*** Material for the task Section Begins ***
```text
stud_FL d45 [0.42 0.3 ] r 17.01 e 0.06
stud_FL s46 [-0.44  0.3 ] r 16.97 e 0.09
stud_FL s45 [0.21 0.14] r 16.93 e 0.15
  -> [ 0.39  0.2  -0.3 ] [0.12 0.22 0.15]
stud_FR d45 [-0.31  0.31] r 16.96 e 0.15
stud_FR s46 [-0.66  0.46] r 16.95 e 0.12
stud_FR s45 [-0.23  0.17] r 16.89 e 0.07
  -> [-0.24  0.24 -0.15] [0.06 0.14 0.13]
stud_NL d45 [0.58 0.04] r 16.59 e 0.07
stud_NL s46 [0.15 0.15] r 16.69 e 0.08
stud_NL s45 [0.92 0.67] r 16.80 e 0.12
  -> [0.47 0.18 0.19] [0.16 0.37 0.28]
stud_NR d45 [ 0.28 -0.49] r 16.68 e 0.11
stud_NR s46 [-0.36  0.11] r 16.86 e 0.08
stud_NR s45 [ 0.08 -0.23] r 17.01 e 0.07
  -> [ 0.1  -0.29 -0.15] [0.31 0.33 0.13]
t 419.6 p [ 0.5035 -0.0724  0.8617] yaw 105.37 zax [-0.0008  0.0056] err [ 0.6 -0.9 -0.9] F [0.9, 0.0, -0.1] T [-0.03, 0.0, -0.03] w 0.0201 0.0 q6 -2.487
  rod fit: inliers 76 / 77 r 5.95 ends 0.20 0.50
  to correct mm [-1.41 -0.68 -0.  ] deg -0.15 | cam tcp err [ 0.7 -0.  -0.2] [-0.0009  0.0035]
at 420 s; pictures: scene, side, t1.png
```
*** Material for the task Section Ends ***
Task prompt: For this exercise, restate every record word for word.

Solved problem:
```text
stud_FL d45 [0.42 0.3 ] r 17.01 e 0.06
stud_FL s46 [-0.44  0.3 ] r 16.97 e 0.09
stud_FL s45 [0.21 0.14] r 16.93 e 0.15
  -> [ 0.39  0.2  -0.3 ] [0.12 0.22 0.15]
stud_FR d45 [-0.31  0.31] r 16.96 e 0.15
stud_FR s46 [-0.66  0.46] r 16.95 e 0.12
stud_FR s45 [-0.23  0.17] r 16.89 e 0.07
  -> [-0.24  0.24 -0.15] [0.06 0.14 0.13]
stud_NL d45 [0.58 0.04] r 16.59 e 0.07
stud_NL s46 [0.15 0.15] r 16.69 e 0.08
stud_NL s45 [0.92 0.67] r 16.80 e 0.12
  -> [0.47 0.18 0.19] [0.16 0.37 0.28]
stud_NR d45 [ 0.28 -0.49] r 16.68 e 0.11
stud_NR s46 [-0.36  0.11] r 16.86 e 0.08
stud_NR s45 [ 0.08 -0.23] r 17.01 e 0.07
  -> [ 0.1  -0.29 -0.15] [0.31 0.33 0.13]
t 419.6 p [ 0.5035 -0.0724  0.8617] yaw 105.37 zax [-0.0008  0.0056] err [ 0.6 -0.9 -0.9] F [0.9, 0.0, -0.1] T [-0.03, 0.0, -0.03] w 0.0201 0.0 q6 -2.487
  rod fit: inliers 76 / 77 r 5.95 ends 0.20 0.50
  to correct mm [-1.41 -0.68 -0.  ] deg -0.15 | cam tcp err [ 0.7 -0.  -0.2] [-0.0009  0.0035]
at 420 s; pictures: scene, side, t1.png
```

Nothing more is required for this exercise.